What happened to militant unionism, or even speaking up? It's not simple, but it's largely attached to 2005. I remember 1986, when as a new teacher with a temporary license, I drove to work one day in September only to find I didn't have a job anymore. I decided to look for a job in Queens rather than the Bronx so my next stop was the Queens hiring hall. A secretary there showed me a room full of teachers in folding chairs and told me she needed to place every single one of them before she could place me.
I called the union. A rep told me there was nothing they could do for me, but that when I was a more senior teacher I'd be glad of this policy. Of course, that changed in 2005. Now, if my principal puts me up on nonsensical charges, I'm not terribly likely to be fired. But there is this DOE policy of splitting the baby, which means I'll almost certainly be found guilty of some minor thing or other and be fined a few thousand bucks. When that happens, the principal who brought the crazy charges can generally make you an ATR.
I would hate to be an ATR. Teaching is a big part of my life, and I take it seriously. I would have a lot of trouble doing that if I were a wandering sub. I see this do bad things to people, and I understand completely. I see people who've found ways to cope. Blogger Chaz has decided to acknowledge and celebrate the oddness and humor in his situation and is the healthiest-minded ATR I know. I hope, were I ever to be in that position, that I'd find the courage to meet it the way he does. I have no idea, though, whether or not I could.

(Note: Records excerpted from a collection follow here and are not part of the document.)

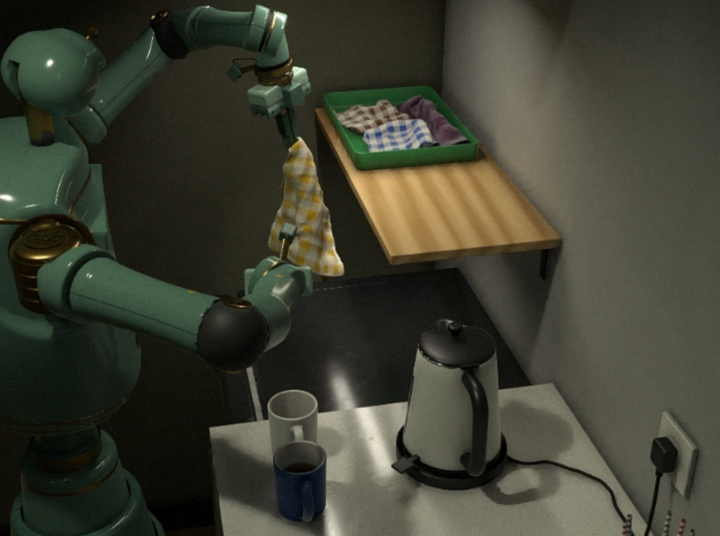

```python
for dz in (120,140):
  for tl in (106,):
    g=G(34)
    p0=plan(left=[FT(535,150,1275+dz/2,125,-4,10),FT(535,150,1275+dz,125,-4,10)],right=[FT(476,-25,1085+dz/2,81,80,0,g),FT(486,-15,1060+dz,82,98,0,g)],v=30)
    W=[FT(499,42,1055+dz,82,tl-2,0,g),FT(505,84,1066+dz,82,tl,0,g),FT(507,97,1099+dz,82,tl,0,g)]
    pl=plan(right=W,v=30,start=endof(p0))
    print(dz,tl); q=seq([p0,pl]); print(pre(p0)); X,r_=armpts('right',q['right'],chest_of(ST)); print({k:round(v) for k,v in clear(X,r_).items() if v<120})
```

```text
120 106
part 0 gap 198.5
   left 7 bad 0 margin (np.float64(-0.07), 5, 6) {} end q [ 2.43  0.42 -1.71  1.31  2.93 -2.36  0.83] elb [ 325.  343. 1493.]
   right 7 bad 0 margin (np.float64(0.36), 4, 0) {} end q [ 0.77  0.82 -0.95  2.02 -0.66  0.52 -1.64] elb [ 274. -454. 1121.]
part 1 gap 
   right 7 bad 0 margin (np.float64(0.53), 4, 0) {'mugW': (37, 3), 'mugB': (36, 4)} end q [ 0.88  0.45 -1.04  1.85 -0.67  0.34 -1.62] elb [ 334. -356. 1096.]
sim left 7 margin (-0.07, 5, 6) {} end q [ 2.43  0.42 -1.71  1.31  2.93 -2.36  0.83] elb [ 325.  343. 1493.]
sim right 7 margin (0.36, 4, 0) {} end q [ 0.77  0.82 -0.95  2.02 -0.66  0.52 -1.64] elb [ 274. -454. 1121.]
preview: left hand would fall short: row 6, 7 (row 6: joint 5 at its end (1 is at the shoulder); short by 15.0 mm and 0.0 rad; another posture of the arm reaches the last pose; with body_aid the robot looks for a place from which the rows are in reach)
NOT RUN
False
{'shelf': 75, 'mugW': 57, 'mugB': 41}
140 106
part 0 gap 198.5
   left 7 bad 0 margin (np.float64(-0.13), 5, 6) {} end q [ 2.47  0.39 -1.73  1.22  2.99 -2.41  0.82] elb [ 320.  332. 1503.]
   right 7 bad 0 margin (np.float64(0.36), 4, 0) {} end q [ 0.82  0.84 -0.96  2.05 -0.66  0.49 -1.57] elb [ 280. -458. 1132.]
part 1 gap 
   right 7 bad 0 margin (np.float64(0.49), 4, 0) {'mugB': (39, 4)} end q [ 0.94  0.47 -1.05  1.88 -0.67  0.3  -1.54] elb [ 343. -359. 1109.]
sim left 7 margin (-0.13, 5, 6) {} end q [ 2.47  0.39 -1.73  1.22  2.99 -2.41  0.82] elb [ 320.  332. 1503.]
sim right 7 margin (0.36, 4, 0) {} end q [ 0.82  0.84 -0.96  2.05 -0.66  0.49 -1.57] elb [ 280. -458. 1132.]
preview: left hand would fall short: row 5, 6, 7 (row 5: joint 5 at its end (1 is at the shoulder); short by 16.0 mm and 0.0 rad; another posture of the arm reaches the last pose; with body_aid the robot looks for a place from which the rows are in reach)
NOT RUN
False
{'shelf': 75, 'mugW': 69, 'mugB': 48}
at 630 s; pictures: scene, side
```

I find myself in conflict with some of my ATR friends, in that I'm absolutely keen on preserving union. For all my complaints about leadership, they hung tough against Bloomberg and declined to sell out the ATR for the raise other unions got. This was the right thing to do for multiple reasons. One is solidarity with our brothers and sisters in the ATR. Another is we're all just a school closing or 3020a from being ATRs ourselves. Opening up the ATR with a time limit would mean DOE could manipulate the system to fire almost anyone.
This notwithstanding, teacher morale is in the toilet. Few are inclined to take a stand. Why is that? One factor is certainly the ATR. We used to be placed in schools when we were bumped. Another is the evaluation system. Leadership can talk till they're red in the face about how few teachers get rated ineffective. That's a thing. Another thing, though, is how working teachers feel, and they feel afraid. There are a lot of crazy vindictive supervisors all over the city, and uprisings here are not happening spontaneously, despite what we see happening in Oklahoma, West Virginia and elsewhere.

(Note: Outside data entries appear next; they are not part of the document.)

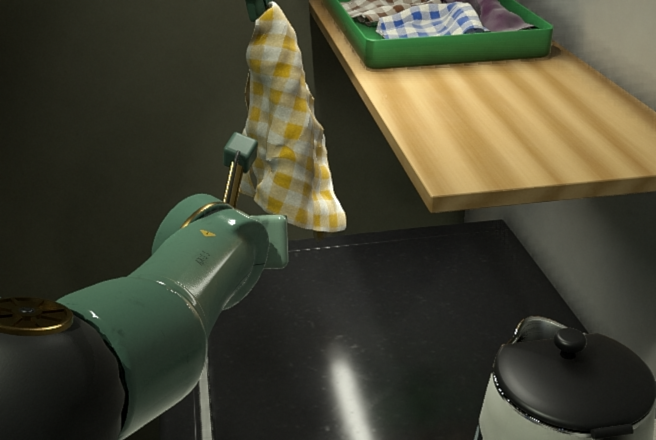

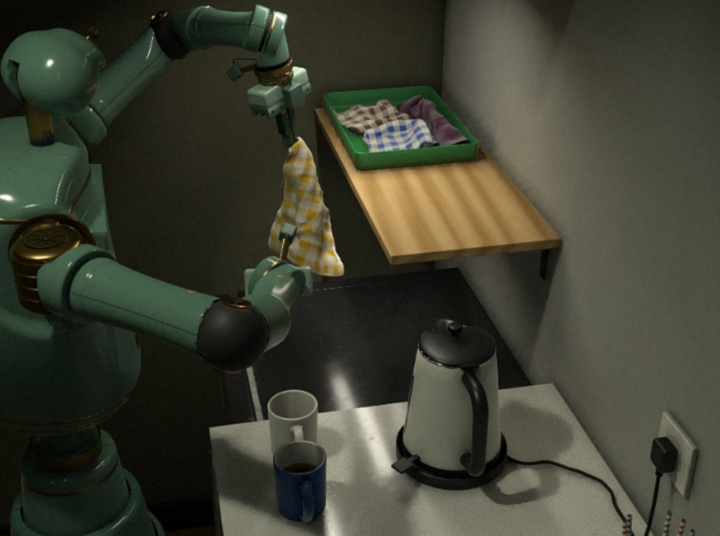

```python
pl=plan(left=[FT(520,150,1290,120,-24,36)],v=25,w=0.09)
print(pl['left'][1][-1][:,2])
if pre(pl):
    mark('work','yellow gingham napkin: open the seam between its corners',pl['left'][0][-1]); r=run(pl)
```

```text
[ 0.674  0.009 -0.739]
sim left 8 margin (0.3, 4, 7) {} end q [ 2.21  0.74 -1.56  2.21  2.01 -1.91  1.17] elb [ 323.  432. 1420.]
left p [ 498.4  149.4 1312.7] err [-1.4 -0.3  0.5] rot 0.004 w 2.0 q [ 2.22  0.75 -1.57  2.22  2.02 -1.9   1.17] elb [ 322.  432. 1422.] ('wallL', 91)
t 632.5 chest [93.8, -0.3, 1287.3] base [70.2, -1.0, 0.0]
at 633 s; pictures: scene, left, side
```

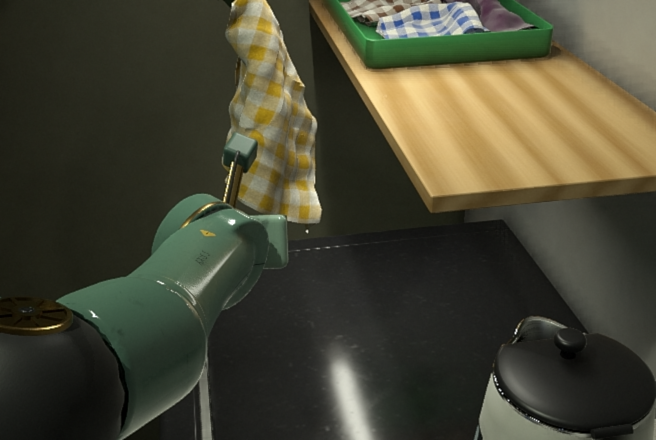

I have a supervisor who is not remotely insane. I don't expect to get bad ratings. But I certainly understand the feeling of hatred for this system. I know and I feel that it was borne of a desire to fire my brothers and sisters. I heard Cuomo say so. Later, I heard him call it "baloney" because so few teachers were fired. I watched him and the heavy-hearted Assembly vote for his new system. Like all teachers, I know and I feel what this system is intended to do. Though it's a large failure, as would be any system conceived in junk science, it's hanging over my head, and all our heads, every moment of our lives.

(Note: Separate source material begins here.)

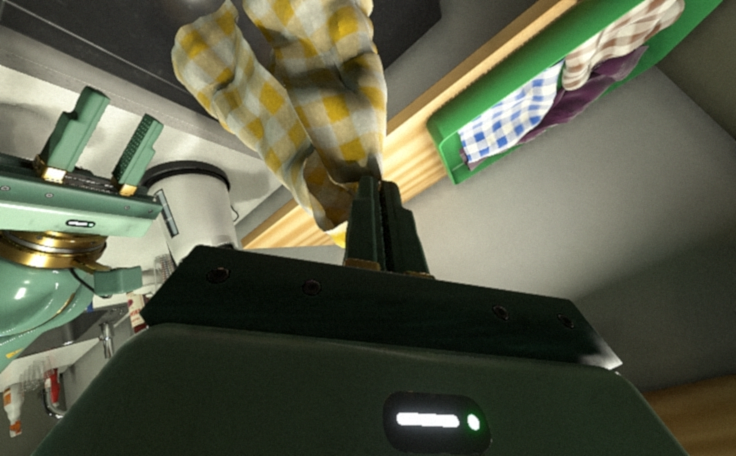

Of course there are powerful forces right now trying to destroy our union. They absolutely wish to push us into the same corner in which WV and OK find themselves. Maybe if they're successful, they can ruin us. Maybe, at that point, we'll take a stand city or statewide. But there's one big impediment to activism, and that impediment is leadership.
It was leadership that told us we must be smoking something if we thought we could do better than a contract that raised maximum to 25. Back then we had a streak of self-preservation, voted it down and got it reduced to 22. It was leadership that told us we needed to accept the crap we got in 2005, and we no longer had it in us to say no. It was leadership that posted an idiotic piece suggesting the crap 2005 contract "scraped the skies."
It was leadership that sold the last contract via fear, telling us if we didn't accept it we'd move all the way back in line behind 200 unions, and that there was no "God-given right" to retro pay. It is leadership right now loudly telling us we do not make public demands. Leadership tells us there is a 400-member negotiating committee and only they have the sacred right of negotiating the contract. In fact, the last such committee passed the leadership proposal before even having seen the Memorandum of Agreement. My expectations for rank and file voice on the current committee, of which I'm a member, are not high.
It was also leadership that sold us Danielson and junk science with the question, "Do you want to go back to the bad old days when principals controlled 100% of your evaluation?" For one thing, no, no one's ever said that. It's a strawman. For another, the days were not so bad when the principal also held 100% of the power to leave you alone if she so chose. But mostly, it didn't feel so bad back in those bad old days. These days, the fear is palpable.
Leadership manipulates us with appeals to fear and is shocked when teachers are fearful. I'm not. Leadership can maintain we need not be afraid because of union, and that's potentially accurate. This notwithstanding, I'm not afraid, but I feel it's mostly in spite of union leadership. I've developed my own voice and I've had to think out of the box to do it. Meanwhile, almost all the people UFT considers activists have signed loyalty oaths. These people, on pain of losing perks and jobs, will not utter a public word that contradicts leadership. Some of them are outright ridiculous. But guess what? They're acting out of fear too.
Hey, if leadership wants to groom and build an activist membership, I'm all for it. I'll help. But to do that, they themselves will have to stop indulging in fear tactics. I'm up for it.
Now show me.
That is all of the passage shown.